He started to protest, but instead sank down to the table. He hadn't eaten all day and even though he was feeling unusually irritable, that didn't mean he didn't need to eat.
He watched her as she got the meal ready. She was clad in some sort of baggy muumuu-like gown that covered her from neck to feet and obscured any hint of the curves beneath. And he found it sexy as hell. Maybe it was because he knew intimately what lay beneath the flowered material.

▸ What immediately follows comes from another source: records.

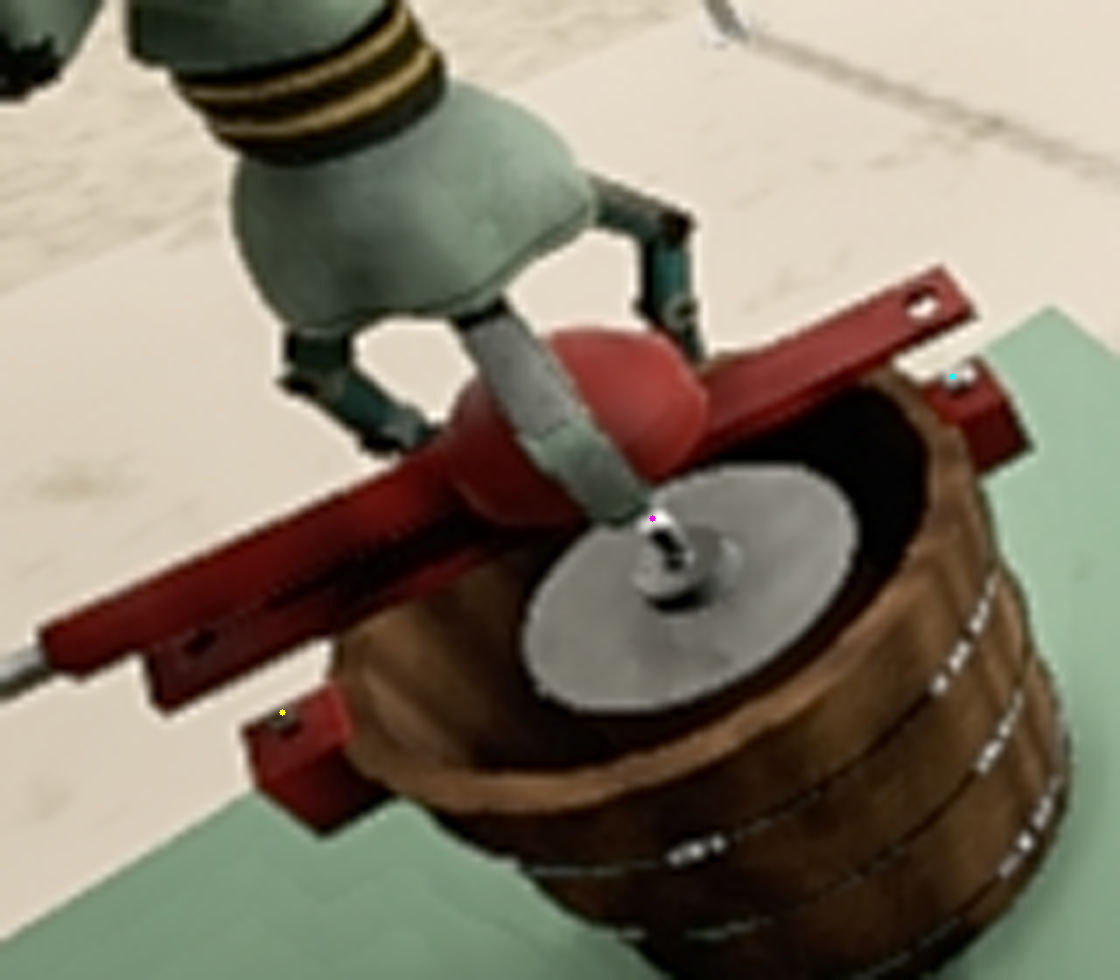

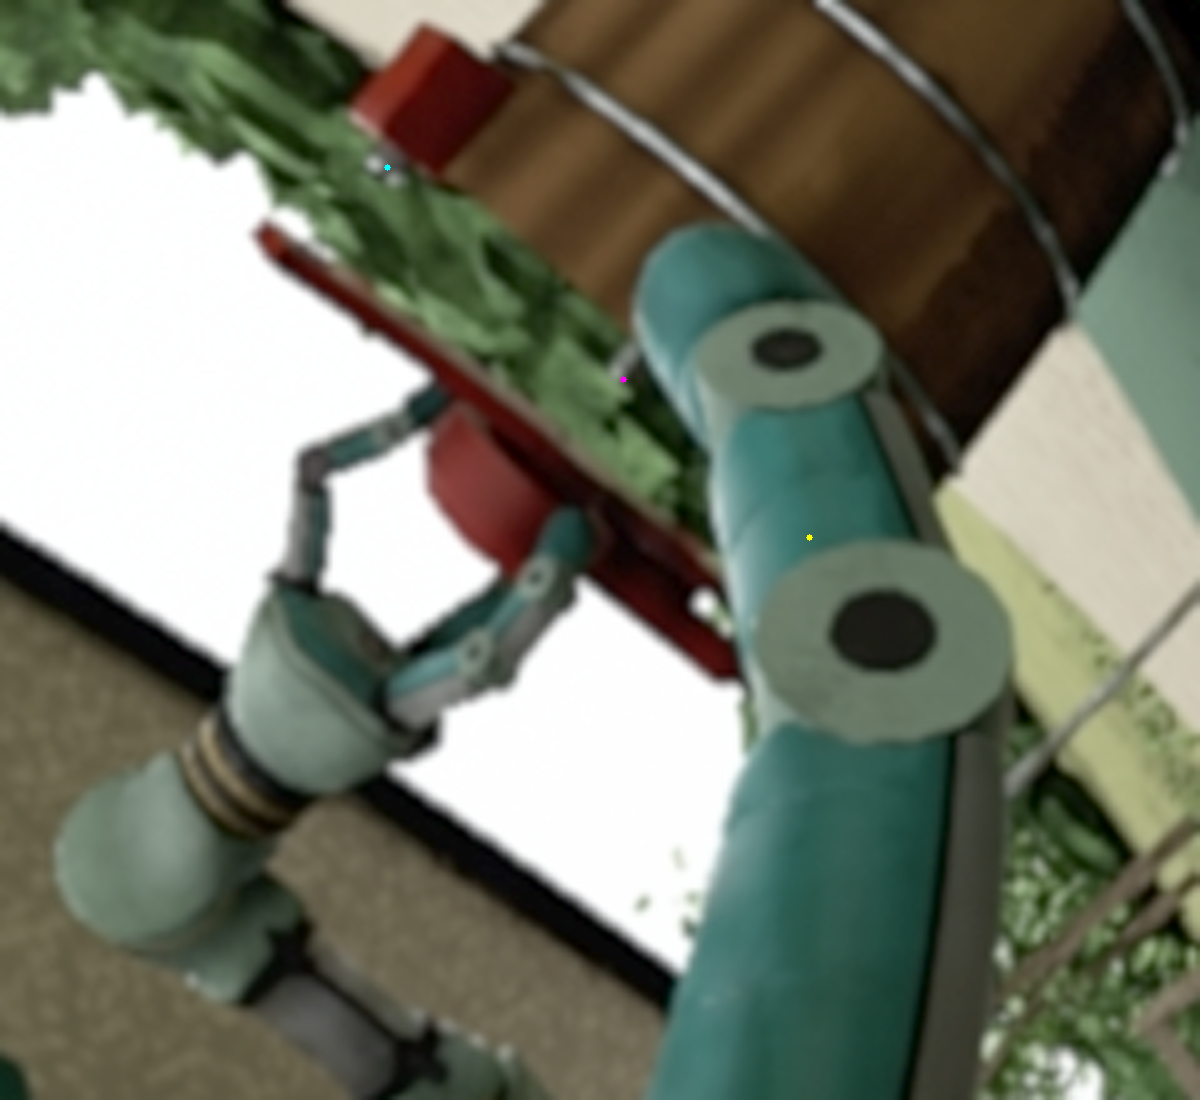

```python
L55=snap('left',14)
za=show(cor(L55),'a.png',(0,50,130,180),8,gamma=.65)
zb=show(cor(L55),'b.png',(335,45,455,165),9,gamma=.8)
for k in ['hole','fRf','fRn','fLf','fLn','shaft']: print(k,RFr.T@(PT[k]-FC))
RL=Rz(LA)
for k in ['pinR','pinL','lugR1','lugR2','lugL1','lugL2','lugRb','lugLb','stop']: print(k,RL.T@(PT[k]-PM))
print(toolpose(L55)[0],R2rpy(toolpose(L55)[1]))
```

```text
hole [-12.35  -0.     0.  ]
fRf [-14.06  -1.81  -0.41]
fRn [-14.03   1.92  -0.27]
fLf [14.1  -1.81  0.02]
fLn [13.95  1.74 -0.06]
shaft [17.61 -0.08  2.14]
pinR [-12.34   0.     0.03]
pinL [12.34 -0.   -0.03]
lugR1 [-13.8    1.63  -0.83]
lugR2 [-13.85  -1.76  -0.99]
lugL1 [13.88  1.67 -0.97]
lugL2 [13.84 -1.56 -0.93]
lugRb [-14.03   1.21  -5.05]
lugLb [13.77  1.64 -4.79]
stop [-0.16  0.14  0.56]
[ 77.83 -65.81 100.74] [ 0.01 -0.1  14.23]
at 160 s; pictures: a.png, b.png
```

He hadn't touched her since the night they had made love, but that didn't mean he hadn't thought about it. Even though he'd come home each night beyond exhaustion, in those moments before failing asleep in his big, lonely bed, he'd thought about their night spent together.
The microwave dinged its completed heating as she set a glass of iced tea before him. "You know, you don't have to do this every night," he said as she placed the plate of chicken, rice and corn in front of him.
She sat across from him with a glass of tea for herself. "I really don't mind. There isn't much for me to do here, especially since I don't have my paints. Besides…" She smiled, the wide, generous smile that never failed to create a catch in his breathing. "Cooking for you seems to be the least I can do for your hospitality in letting me stay here."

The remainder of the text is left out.